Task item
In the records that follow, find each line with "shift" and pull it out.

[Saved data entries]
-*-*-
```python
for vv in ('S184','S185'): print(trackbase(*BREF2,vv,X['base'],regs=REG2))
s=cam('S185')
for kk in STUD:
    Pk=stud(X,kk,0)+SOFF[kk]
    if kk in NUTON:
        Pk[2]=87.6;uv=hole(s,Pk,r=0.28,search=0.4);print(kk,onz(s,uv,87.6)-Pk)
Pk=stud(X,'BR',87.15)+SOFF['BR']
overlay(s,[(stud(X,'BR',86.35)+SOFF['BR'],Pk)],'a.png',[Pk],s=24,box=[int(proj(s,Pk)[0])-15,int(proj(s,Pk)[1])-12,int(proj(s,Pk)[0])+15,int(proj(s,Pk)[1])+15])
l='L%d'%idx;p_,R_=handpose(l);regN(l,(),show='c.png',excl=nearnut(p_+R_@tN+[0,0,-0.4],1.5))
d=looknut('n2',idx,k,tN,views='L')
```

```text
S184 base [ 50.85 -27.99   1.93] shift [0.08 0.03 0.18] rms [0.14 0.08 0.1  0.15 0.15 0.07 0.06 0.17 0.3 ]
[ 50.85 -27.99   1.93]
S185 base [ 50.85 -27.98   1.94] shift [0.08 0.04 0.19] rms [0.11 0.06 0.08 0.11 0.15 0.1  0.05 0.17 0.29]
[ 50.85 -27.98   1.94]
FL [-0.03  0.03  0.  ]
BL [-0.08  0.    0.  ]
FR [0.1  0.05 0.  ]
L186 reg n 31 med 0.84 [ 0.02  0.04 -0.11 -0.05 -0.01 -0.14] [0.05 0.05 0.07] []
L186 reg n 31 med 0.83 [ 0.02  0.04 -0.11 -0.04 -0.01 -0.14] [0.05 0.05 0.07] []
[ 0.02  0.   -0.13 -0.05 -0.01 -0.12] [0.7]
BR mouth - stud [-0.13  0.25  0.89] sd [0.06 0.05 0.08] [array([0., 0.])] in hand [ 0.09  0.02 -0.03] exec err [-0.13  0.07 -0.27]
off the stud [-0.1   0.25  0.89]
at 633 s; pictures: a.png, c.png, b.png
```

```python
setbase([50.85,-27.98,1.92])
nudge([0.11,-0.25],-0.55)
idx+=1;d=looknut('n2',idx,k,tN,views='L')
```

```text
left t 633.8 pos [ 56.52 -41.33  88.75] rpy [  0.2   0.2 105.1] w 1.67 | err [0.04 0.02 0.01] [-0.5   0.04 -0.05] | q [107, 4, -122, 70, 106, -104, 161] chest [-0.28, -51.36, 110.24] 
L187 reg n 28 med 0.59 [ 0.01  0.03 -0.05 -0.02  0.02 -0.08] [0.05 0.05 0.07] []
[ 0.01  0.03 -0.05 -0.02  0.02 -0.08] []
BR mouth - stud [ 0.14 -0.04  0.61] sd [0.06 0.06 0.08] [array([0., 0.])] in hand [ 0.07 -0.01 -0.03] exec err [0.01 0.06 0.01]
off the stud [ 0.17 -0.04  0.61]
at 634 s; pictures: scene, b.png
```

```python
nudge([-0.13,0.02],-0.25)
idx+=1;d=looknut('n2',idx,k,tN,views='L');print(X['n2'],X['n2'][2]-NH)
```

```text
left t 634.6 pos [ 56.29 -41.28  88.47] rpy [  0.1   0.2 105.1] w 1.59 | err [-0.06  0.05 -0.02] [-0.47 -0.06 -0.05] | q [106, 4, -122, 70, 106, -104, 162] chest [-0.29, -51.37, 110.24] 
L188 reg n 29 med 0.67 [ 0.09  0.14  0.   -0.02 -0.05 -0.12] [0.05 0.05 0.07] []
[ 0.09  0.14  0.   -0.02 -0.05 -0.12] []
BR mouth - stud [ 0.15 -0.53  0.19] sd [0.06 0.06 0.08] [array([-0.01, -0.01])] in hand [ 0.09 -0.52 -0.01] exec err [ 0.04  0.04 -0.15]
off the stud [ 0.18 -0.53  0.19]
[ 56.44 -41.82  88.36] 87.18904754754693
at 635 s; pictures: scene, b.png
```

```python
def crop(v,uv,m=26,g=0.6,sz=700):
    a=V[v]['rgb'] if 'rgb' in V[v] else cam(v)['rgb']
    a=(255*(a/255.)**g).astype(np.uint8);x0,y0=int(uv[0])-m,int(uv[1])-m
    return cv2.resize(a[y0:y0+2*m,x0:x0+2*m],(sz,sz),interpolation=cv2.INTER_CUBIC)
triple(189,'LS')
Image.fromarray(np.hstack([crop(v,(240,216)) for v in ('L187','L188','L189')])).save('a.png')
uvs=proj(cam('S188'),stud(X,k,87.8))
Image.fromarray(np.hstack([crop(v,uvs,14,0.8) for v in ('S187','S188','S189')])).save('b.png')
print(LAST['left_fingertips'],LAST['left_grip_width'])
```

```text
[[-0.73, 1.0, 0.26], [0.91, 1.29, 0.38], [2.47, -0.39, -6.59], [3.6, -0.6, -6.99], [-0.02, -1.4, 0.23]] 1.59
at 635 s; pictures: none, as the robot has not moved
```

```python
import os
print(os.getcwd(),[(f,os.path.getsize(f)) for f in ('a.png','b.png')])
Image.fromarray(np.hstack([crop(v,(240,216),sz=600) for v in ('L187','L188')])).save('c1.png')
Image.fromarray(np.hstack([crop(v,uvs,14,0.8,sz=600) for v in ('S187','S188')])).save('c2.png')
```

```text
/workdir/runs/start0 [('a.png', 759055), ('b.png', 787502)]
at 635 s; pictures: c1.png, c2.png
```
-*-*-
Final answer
S184 base [ 50.85 -27.99   1.93] shift [0.08 0.03 0.18] rms [0.14 0.08 0.1  0.15 0.15 0.07 0.06 0.17 0.3 ]
S185 base [ 50.85 -27.98   1.94] shift [0.08 0.04 0.19] rms [0.11 0.06 0.08 0.11 0.15 0.1  0.05 0.17 0.29]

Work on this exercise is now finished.